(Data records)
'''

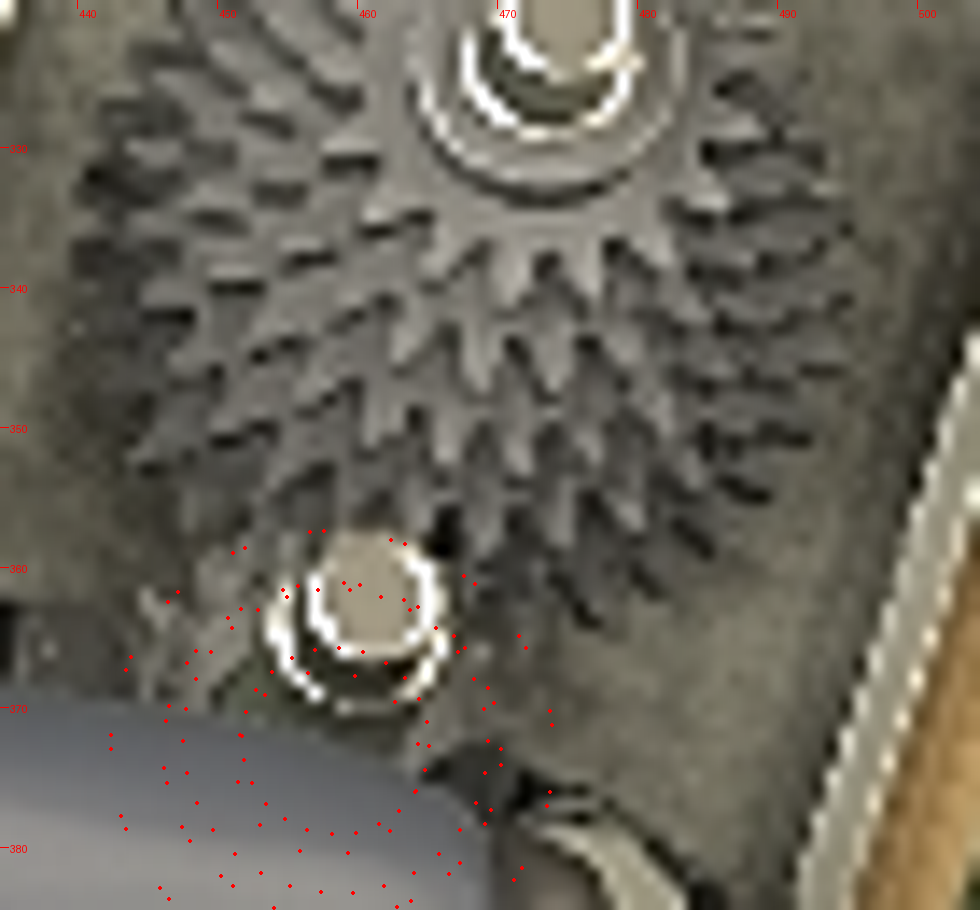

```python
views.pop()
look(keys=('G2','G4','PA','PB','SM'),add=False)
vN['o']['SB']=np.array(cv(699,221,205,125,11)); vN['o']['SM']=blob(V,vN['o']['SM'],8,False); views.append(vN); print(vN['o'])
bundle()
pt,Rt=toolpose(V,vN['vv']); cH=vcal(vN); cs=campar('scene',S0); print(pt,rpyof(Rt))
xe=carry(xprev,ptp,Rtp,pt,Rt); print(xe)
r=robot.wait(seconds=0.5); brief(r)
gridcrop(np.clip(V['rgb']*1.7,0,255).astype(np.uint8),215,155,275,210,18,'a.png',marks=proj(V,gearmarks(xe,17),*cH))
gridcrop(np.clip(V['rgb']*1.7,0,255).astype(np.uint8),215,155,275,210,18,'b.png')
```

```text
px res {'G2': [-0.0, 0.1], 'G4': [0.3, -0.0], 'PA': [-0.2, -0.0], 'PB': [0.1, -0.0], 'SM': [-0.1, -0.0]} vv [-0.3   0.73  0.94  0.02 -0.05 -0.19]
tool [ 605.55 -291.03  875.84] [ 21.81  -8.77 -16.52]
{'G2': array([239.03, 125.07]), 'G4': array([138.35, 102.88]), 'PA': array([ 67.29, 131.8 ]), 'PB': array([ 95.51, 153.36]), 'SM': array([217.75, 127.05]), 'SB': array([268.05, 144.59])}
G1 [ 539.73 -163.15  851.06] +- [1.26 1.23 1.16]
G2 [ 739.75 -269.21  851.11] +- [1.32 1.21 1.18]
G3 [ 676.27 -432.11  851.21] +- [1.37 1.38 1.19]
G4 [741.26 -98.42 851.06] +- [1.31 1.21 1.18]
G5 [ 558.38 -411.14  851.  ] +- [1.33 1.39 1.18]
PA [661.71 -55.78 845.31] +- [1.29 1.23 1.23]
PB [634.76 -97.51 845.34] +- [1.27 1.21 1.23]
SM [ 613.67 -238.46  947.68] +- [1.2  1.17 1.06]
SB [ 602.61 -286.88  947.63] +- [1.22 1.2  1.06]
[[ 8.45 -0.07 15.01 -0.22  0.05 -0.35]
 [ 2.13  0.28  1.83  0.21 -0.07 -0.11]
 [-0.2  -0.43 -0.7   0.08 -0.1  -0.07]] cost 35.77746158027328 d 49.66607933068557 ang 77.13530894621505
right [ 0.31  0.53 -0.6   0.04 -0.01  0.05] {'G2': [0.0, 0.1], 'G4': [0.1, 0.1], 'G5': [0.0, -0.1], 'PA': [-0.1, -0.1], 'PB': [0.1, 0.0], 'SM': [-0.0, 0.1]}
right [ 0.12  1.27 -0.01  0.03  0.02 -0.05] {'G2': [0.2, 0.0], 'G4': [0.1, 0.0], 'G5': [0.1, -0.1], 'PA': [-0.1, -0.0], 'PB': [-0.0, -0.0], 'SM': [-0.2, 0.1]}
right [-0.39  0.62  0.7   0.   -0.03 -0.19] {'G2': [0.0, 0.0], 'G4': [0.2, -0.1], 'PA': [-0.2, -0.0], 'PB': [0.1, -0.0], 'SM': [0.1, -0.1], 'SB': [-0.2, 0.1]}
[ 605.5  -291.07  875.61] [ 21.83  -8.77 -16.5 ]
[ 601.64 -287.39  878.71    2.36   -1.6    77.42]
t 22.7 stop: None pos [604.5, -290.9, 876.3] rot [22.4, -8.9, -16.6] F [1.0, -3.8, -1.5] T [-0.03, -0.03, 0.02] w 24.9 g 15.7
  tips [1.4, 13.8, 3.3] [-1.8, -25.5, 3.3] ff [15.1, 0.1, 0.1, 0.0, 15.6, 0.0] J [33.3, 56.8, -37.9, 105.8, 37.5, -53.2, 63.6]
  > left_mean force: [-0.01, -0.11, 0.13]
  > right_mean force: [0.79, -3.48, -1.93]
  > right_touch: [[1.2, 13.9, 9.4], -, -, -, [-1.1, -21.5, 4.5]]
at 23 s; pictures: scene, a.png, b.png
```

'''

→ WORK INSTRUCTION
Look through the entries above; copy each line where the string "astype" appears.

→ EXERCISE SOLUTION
gridcrop(np.clip(V['rgb']*1.7,0,255).astype(np.uint8),215,155,275,210,18,'a.png',marks=proj(V,gearmarks(xe,17),*cH))
gridcrop(np.clip(V['rgb']*1.7,0,255).astype(np.uint8),215,155,275,210,18,'b.png')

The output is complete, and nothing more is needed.